SATAN SATAN SATAN SATAN SATAN SATAN...666 666 666 666 666 666 666 SATAN... Okay, I guess I'm done now. Today was a much better day today but this ugly retarded chick named Alley keeps hanging out with me and my friends because she has none and is REALLY beginning to bug me. Ow. My ass hurts. Teachers make us sit on them too fucking often. I'm freaking out because I have to get over $20 by Thursday and that's the day after tomorrow. $8 for my Mom's shipping for her birthday present, and around $15 for the CD Mechanical Animals by Marilyn Manson so I can listen to it by Friday, when we go to Kartchner Caverns. God, I need money bad. That reminds me. Ace drew me another kick ass picture about Satan again and I was beginning to get the impression that he liked me and I turned the corner and saw his arm around Porscher. I wasn't pissed, I just told myself to wake the fuck up and quit fucking dreaming. I shot another bird again today. It is dead. I shot it in the neck. The first bird I shot and killed with a BB gun was a shot in the eyeball and I don't plan on doing it anymore unless it's shitting on me or something. I have been invited to Amanda's house for her mother's birhtday and I have to go over there for ice cream and shit cuz she invited the whole fam-damily. So, I guess, unfortunately, I have to deal with another night of Liegh. Oh, well. I have to go. Later. May darkness always follow, remember, always REBEL! SATAN LOVES YOU...666
Monday, 19 January 2004
I'm extrememly pissed because my life sucks ass...
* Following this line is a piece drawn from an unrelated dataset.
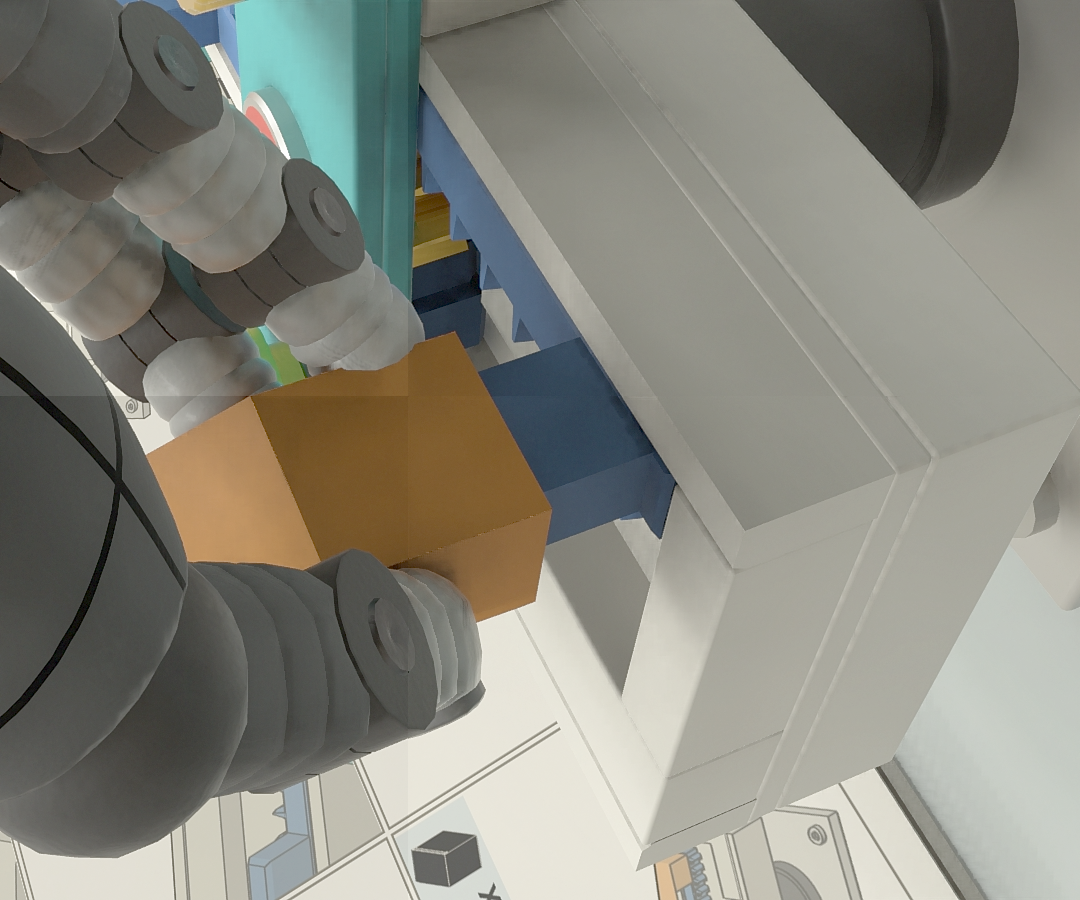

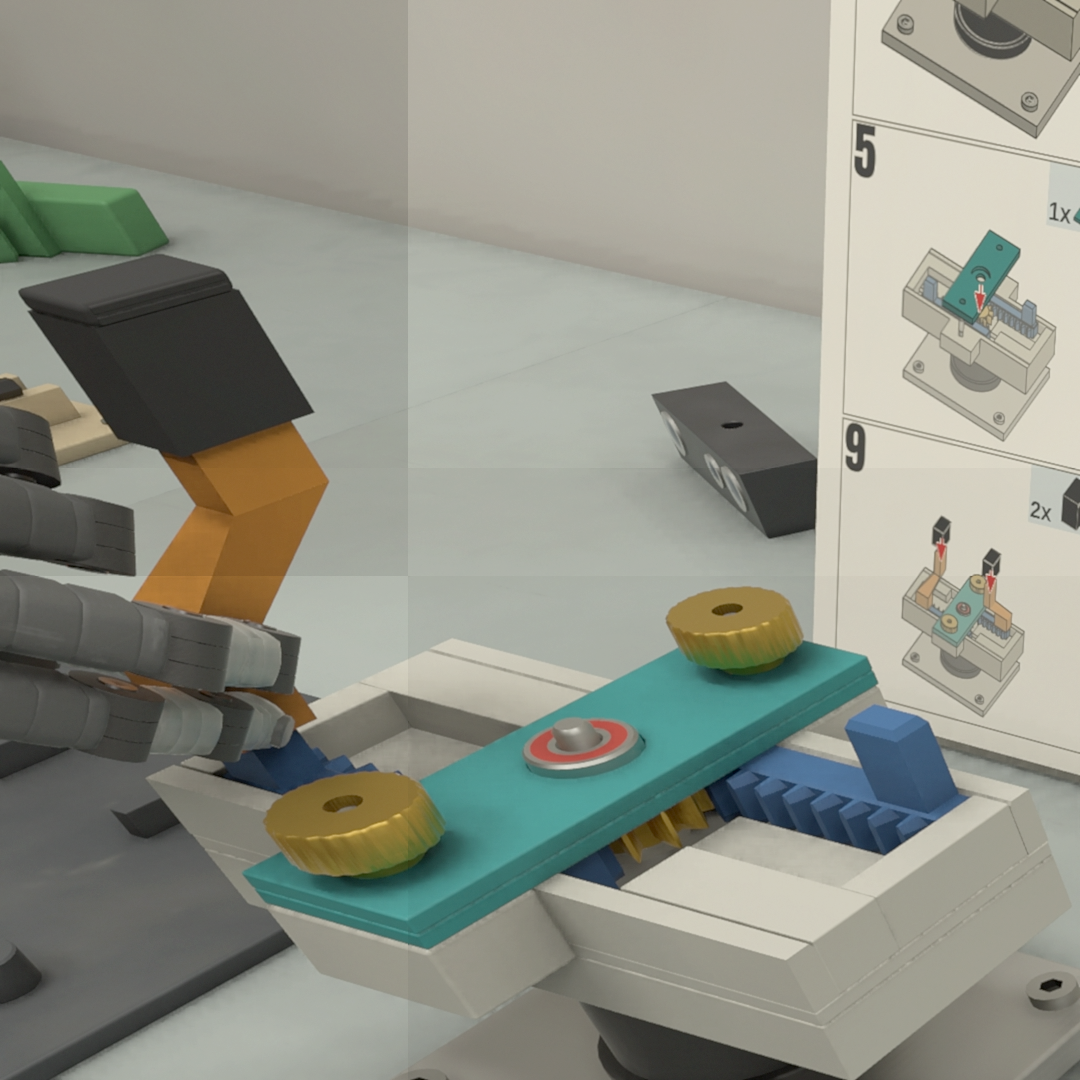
Life sucks ass. This chick Leigh is constantly coming over and fixing dinner like she's suddenly my mother. I hope she dies. The way she acts in front of my father is nauseating. My mother is currently in Texas, and is not married to my father, unfortunately. This woamn named Leigh is pissing me off and I hope she chokes on her own disgusting vile filthy spit. I must go now. May darkness always follow. Remember, Satan loves you and always REBEL!!!
Sunday, 18 January 2004
Marilyn Manson is fucking hot....don't try to convince me otherwise.
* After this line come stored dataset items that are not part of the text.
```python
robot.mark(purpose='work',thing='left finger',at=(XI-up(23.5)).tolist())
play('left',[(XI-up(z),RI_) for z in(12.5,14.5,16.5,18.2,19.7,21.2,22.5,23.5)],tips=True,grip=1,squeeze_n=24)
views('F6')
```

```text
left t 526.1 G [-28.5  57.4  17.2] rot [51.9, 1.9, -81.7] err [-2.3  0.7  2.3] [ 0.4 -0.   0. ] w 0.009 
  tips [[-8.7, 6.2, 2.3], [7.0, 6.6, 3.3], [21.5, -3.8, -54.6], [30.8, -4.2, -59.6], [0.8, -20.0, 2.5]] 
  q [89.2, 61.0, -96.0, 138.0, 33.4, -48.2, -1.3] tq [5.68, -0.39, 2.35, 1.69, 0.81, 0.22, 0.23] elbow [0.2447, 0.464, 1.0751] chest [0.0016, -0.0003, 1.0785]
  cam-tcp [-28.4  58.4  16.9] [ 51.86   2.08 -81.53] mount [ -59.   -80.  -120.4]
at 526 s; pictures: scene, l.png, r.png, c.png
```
Greetings, humans. I am listening to Coma White by Marilyn Manson. What are YOU listening to? Oh, you must be wondering why people call me Bloody Mary. It's self explanatory. Try not to think about it too much. It's bad for you. Anyways, I'm not the least bored, and how Edgar Allan Poetic. My best friend, Darkshadow, was supposed to come over yesterday but I was too busy drooling over pics of Marilyn Manson and I'm not feeling too companyish. I have a habit of being too lazy to even change during the weekends. Don't worry, I change my undies and shower often. My black cat, Kitty, as refered to in Alice's looking glass, is busy scarfing down her so-called-heavenly slice of turkey because, again, I am too lazy to go to the store and buy some normal ass cat food. But then again normal only exists in people's minds. Normal is impossible. Life sucks ass. Metal doesn't. I love Metal, Indie, Grunge, Punk, and even some classic rock. People tend to classify me as Gothic, so without a doubt I am Gothic. My sister seems to have a mental addiction to the song "Coma White" even more than I do. Oh, since this is my first blog ever, I shall list you all the bands/artists that I take great interest in. Marilyn Manson, Metallica, Nirvana, Korn, Tool, Kiss, Nine Inch Nails, Green Day, Pantera, Slayer, Hatebreed, Lamb Of God, Godsmack, Pink Floyd, Cradle of Filth, Disturbed, White Zombie/Rob Zombie, Alice In Chains, and some others I can't think of right now. I believe I have to leave right now, so good bye. Remember, Satan loves you and always REBEL!!!